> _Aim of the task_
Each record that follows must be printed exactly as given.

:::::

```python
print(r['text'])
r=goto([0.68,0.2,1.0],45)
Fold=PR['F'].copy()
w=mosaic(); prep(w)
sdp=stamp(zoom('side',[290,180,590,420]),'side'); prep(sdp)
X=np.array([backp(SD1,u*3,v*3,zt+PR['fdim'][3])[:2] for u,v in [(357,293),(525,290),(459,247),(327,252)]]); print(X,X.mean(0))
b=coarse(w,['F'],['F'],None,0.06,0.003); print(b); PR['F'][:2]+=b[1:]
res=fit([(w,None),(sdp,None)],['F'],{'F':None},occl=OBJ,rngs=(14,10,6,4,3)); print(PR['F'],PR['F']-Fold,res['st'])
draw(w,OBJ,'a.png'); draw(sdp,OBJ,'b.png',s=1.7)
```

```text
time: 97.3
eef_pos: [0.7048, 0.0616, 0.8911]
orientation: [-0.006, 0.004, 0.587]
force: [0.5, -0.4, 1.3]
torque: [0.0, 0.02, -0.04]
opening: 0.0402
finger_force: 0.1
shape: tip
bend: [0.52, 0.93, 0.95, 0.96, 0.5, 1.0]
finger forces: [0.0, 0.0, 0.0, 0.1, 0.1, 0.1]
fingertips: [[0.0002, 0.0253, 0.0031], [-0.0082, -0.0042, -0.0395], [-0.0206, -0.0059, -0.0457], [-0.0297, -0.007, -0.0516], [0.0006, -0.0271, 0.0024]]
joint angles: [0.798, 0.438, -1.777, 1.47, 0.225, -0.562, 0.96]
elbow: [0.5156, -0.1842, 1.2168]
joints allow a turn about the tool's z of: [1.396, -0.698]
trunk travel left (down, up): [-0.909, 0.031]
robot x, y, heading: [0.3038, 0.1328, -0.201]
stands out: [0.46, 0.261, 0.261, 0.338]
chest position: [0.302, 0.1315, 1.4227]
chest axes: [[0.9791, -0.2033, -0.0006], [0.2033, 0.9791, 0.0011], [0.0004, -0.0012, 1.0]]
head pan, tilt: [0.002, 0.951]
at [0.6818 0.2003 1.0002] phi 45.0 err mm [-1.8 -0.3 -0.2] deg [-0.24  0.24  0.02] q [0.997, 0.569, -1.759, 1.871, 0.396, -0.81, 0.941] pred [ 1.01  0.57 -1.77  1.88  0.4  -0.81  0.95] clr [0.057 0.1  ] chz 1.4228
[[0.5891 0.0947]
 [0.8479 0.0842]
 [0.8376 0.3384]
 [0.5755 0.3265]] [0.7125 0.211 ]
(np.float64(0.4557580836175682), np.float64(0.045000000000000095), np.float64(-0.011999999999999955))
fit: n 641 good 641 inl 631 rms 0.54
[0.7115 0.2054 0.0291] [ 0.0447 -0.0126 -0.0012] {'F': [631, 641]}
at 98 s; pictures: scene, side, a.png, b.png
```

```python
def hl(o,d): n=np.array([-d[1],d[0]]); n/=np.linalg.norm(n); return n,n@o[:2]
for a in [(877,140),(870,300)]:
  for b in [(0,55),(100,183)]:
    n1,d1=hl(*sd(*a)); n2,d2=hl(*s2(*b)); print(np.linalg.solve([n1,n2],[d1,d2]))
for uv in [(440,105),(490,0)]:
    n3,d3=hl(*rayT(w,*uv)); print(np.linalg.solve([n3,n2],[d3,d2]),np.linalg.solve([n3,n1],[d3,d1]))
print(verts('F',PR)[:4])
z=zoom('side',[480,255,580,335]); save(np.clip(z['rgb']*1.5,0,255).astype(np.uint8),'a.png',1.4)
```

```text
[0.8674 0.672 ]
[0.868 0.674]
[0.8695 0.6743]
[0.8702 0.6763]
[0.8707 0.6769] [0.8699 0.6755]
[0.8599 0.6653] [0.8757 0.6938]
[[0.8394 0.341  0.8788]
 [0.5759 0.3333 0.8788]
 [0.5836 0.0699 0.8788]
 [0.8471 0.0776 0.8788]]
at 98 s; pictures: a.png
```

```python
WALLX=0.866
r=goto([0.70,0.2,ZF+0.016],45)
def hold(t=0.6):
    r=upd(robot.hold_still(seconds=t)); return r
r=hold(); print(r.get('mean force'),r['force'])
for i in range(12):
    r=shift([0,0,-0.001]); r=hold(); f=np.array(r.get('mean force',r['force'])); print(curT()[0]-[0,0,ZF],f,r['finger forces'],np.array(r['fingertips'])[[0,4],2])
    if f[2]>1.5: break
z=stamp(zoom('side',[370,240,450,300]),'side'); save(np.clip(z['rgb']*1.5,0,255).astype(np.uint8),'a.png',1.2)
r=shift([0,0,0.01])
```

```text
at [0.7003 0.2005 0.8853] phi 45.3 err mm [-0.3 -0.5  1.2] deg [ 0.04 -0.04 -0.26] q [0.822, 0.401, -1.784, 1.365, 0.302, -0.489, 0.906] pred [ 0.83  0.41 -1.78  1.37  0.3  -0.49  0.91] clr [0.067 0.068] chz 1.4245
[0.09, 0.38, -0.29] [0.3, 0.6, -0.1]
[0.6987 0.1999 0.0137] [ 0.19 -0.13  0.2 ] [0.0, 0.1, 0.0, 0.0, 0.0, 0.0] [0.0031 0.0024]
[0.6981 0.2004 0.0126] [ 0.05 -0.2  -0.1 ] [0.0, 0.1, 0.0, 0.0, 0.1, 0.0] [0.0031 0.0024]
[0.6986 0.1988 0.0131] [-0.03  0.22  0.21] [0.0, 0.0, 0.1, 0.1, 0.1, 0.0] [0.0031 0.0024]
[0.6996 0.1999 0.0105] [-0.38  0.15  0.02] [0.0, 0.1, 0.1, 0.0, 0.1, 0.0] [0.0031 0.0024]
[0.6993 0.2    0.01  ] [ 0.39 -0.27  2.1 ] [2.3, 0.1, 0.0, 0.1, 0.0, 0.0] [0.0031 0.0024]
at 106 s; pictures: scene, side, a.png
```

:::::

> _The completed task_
```python
print(r['text'])
r=goto([0.68,0.2,1.0],45)
Fold=PR['F'].copy()
w=mosaic(); prep(w)
sdp=stamp(zoom('side',[290,180,590,420]),'side'); prep(sdp)
X=np.array([backp(SD1,u*3,v*3,zt+PR['fdim'][3])[:2] for u,v in [(357,293),(525,290),(459,247),(327,252)]]); print(X,X.mean(0))
b=coarse(w,['F'],['F'],None,0.06,0.003); print(b); PR['F'][:2]+=b[1:]
res=fit([(w,None),(sdp,None)],['F'],{'F':None},occl=OBJ,rngs=(14,10,6,4,3)); print(PR['F'],PR['F']-Fold,res['st'])
draw(w,OBJ,'a.png'); draw(sdp,OBJ,'b.png',s=1.7)
```

```text
time: 97.3
eef_pos: [0.7048, 0.0616, 0.8911]
orientation: [-0.006, 0.004, 0.587]
force: [0.5, -0.4, 1.3]
torque: [0.0, 0.02, -0.04]
opening: 0.0402
finger_force: 0.1
shape: tip
bend: [0.52, 0.93, 0.95, 0.96, 0.5, 1.0]
finger forces: [0.0, 0.0, 0.0, 0.1, 0.1, 0.1]
fingertips: [[0.0002, 0.0253, 0.0031], [-0.0082, -0.0042, -0.0395], [-0.0206, -0.0059, -0.0457], [-0.0297, -0.007, -0.0516], [0.0006, -0.0271, 0.0024]]
joint angles: [0.798, 0.438, -1.777, 1.47, 0.225, -0.562, 0.96]
elbow: [0.5156, -0.1842, 1.2168]
joints allow a turn about the tool's z of: [1.396, -0.698]
trunk travel left (down, up): [-0.909, 0.031]
robot x, y, heading: [0.3038, 0.1328, -0.201]
stands out: [0.46, 0.261, 0.261, 0.338]
chest position: [0.302, 0.1315, 1.4227]
chest axes: [[0.9791, -0.2033, -0.0006], [0.2033, 0.9791, 0.0011], [0.0004, -0.0012, 1.0]]
head pan, tilt: [0.002, 0.951]
at [0.6818 0.2003 1.0002] phi 45.0 err mm [-1.8 -0.3 -0.2] deg [-0.24  0.24  0.02] q [0.997, 0.569, -1.759, 1.871, 0.396, -0.81, 0.941] pred [ 1.01  0.57 -1.77  1.88  0.4  -0.81  0.95] clr [0.057 0.1  ] chz 1.4228
[[0.5891 0.0947]
 [0.8479 0.0842]
 [0.8376 0.3384]
 [0.5755 0.3265]] [0.7125 0.211 ]
(np.float64(0.4557580836175682), np.float64(0.045000000000000095), np.float64(-0.011999999999999955))
fit: n 641 good 641 inl 631 rms 0.54
[0.7115 0.2054 0.0291] [ 0.0447 -0.0126 -0.0012] {'F': [631, 641]}
at 98 s; pictures: scene, side, a.png, b.png
```

```python
def hl(o,d): n=np.array([-d[1],d[0]]); n/=np.linalg.norm(n); return n,n@o[:2]
for a in [(877,140),(870,300)]:
  for b in [(0,55),(100,183)]:
    n1,d1=hl(*sd(*a)); n2,d2=hl(*s2(*b)); print(np.linalg.solve([n1,n2],[d1,d2]))
for uv in [(440,105),(490,0)]:
    n3,d3=hl(*rayT(w,*uv)); print(np.linalg.solve([n3,n2],[d3,d2]),np.linalg.solve([n3,n1],[d3,d1]))
print(verts('F',PR)[:4])
z=zoom('side',[480,255,580,335]); save(np.clip(z['rgb']*1.5,0,255).astype(np.uint8),'a.png',1.4)
```

```text
[0.8674 0.672 ]
[0.868 0.674]
[0.8695 0.6743]
[0.8702 0.6763]
[0.8707 0.6769] [0.8699 0.6755]
[0.8599 0.6653] [0.8757 0.6938]
[[0.8394 0.341  0.8788]
 [0.5759 0.3333 0.8788]
 [0.5836 0.0699 0.8788]
 [0.8471 0.0776 0.8788]]
at 98 s; pictures: a.png
```

```python
WALLX=0.866
r=goto([0.70,0.2,ZF+0.016],45)
def hold(t=0.6):
    r=upd(robot.hold_still(seconds=t)); return r
r=hold(); print(r.get('mean force'),r['force'])
for i in range(12):
    r=shift([0,0,-0.001]); r=hold(); f=np.array(r.get('mean force',r['force'])); print(curT()[0]-[0,0,ZF],f,r['finger forces'],np.array(r['fingertips'])[[0,4],2])
    if f[2]>1.5: break
z=stamp(zoom('side',[370,240,450,300]),'side'); save(np.clip(z['rgb']*1.5,0,255).astype(np.uint8),'a.png',1.2)
r=shift([0,0,0.01])
```

```text
at [0.7003 0.2005 0.8853] phi 45.3 err mm [-0.3 -0.5  1.2] deg [ 0.04 -0.04 -0.26] q [0.822, 0.401, -1.784, 1.365, 0.302, -0.489, 0.906] pred [ 0.83  0.41 -1.78  1.37  0.3  -0.49  0.91] clr [0.067 0.068] chz 1.4245
[0.09, 0.38, -0.29] [0.3, 0.6, -0.1]
[0.6987 0.1999 0.0137] [ 0.19 -0.13  0.2 ] [0.0, 0.1, 0.0, 0.0, 0.0, 0.0] [0.0031 0.0024]
[0.6981 0.2004 0.0126] [ 0.05 -0.2  -0.1 ] [0.0, 0.1, 0.0, 0.0, 0.1, 0.0] [0.0031 0.0024]
[0.6986 0.1988 0.0131] [-0.03  0.22  0.21] [0.0, 0.0, 0.1, 0.1, 0.1, 0.0] [0.0031 0.0024]
[0.6996 0.1999 0.0105] [-0.38  0.15  0.02] [0.0, 0.1, 0.1, 0.0, 0.1, 0.0] [0.0031 0.0024]
[0.6993 0.2    0.01  ] [ 0.39 -0.27  2.1 ] [2.3, 0.1, 0.0, 0.1, 0.0, 0.0] [0.0031 0.0024]
at 106 s; pictures: scene, side, a.png
```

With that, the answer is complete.